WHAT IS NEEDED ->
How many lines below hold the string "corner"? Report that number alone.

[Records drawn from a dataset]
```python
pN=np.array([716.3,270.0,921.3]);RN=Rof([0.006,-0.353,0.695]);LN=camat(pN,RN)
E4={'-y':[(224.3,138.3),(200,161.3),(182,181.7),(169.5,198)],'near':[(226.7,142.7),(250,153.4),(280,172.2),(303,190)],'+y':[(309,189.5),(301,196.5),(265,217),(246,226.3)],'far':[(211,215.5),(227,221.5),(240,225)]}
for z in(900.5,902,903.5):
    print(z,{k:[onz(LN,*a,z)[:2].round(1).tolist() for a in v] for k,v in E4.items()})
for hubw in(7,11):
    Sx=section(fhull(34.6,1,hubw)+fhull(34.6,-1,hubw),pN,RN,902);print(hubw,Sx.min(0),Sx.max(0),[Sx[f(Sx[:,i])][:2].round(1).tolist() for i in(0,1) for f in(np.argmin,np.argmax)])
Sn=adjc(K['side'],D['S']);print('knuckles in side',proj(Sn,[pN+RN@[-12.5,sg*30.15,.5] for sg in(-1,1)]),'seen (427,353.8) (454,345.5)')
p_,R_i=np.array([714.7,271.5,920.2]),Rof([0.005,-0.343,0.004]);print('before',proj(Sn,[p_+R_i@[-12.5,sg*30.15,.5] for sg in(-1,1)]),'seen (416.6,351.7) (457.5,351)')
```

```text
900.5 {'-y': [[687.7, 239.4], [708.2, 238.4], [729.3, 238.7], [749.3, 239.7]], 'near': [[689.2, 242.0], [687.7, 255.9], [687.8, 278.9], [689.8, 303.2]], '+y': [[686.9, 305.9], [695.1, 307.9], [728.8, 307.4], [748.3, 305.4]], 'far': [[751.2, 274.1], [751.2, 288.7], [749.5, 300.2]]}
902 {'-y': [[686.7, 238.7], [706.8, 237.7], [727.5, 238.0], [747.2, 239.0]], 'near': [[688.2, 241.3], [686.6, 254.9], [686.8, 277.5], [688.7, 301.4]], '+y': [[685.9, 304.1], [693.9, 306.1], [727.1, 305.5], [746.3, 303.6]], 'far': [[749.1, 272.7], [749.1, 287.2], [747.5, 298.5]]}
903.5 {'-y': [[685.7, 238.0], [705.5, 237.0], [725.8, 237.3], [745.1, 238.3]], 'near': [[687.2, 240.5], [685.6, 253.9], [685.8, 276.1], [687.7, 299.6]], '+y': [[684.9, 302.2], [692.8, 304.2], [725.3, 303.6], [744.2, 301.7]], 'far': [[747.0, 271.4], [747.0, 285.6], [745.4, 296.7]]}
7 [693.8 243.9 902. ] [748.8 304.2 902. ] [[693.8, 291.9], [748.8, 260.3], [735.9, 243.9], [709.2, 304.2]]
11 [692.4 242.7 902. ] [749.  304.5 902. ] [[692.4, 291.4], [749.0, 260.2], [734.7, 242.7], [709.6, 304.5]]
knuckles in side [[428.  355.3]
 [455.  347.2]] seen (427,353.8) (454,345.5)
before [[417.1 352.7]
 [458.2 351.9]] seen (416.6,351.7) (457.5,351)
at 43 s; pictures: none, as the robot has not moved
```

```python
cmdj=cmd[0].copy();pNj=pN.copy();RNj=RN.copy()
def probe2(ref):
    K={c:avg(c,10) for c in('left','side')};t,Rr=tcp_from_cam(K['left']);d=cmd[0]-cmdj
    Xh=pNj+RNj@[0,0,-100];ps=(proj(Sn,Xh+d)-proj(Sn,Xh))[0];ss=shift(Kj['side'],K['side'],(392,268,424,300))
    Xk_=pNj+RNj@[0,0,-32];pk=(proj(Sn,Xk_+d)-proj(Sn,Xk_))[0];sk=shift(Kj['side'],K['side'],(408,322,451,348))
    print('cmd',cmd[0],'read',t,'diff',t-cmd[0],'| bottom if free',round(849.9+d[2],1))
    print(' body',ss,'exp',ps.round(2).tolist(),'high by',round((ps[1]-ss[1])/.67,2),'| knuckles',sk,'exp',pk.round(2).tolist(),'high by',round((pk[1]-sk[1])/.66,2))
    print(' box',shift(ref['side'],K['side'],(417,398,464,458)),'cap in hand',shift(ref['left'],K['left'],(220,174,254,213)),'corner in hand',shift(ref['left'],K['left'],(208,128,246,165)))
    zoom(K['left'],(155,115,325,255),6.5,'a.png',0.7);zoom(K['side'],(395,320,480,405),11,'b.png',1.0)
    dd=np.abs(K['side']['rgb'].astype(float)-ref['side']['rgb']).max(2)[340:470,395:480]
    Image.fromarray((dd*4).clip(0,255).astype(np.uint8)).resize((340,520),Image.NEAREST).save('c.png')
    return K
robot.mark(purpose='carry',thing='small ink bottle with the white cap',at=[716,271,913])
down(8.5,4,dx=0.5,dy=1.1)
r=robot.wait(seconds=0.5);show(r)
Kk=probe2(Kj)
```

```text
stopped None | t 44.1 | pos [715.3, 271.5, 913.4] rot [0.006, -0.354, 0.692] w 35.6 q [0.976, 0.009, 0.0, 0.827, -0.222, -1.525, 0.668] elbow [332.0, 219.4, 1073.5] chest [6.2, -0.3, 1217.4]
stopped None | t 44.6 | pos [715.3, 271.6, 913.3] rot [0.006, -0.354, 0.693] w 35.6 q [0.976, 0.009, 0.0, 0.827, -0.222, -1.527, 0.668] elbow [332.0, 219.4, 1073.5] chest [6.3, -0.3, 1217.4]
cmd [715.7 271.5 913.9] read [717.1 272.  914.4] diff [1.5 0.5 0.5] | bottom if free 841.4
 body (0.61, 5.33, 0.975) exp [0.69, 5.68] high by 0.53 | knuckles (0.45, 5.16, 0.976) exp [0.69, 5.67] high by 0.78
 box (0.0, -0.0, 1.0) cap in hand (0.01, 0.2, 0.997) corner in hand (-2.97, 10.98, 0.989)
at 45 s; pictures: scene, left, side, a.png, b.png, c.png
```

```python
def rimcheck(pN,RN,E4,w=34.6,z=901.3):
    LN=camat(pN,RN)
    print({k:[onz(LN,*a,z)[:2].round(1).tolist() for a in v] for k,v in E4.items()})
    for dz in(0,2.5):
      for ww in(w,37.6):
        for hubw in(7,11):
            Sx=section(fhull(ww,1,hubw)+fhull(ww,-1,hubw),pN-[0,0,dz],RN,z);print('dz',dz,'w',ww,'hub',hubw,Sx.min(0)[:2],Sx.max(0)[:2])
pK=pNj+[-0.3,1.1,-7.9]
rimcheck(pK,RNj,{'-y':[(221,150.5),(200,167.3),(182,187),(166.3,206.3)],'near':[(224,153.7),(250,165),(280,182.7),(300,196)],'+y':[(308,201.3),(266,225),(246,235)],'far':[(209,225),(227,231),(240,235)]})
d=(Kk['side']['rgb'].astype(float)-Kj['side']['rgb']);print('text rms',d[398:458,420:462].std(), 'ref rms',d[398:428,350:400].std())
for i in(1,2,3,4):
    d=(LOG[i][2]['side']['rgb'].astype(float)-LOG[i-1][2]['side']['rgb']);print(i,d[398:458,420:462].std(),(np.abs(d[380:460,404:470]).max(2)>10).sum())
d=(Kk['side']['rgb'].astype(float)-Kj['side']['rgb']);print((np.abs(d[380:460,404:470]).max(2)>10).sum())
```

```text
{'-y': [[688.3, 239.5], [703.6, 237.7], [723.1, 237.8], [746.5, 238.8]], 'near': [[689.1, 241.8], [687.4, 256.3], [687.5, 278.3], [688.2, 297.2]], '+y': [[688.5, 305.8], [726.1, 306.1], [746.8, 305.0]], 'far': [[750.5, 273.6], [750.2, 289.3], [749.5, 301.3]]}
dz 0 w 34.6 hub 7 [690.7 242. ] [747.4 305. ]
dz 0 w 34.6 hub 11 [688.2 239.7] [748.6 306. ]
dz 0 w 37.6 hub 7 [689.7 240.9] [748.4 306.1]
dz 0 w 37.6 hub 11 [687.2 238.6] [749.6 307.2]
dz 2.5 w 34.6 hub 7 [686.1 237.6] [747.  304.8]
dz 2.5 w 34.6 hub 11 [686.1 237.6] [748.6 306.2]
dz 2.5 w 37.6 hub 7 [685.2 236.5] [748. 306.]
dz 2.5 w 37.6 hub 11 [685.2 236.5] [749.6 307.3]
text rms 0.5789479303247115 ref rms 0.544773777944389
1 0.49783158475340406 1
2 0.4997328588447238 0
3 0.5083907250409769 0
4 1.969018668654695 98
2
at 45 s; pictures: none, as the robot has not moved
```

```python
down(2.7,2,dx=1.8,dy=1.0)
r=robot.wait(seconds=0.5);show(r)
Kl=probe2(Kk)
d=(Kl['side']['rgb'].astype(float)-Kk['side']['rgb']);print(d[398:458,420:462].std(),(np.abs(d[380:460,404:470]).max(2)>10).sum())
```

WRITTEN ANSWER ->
2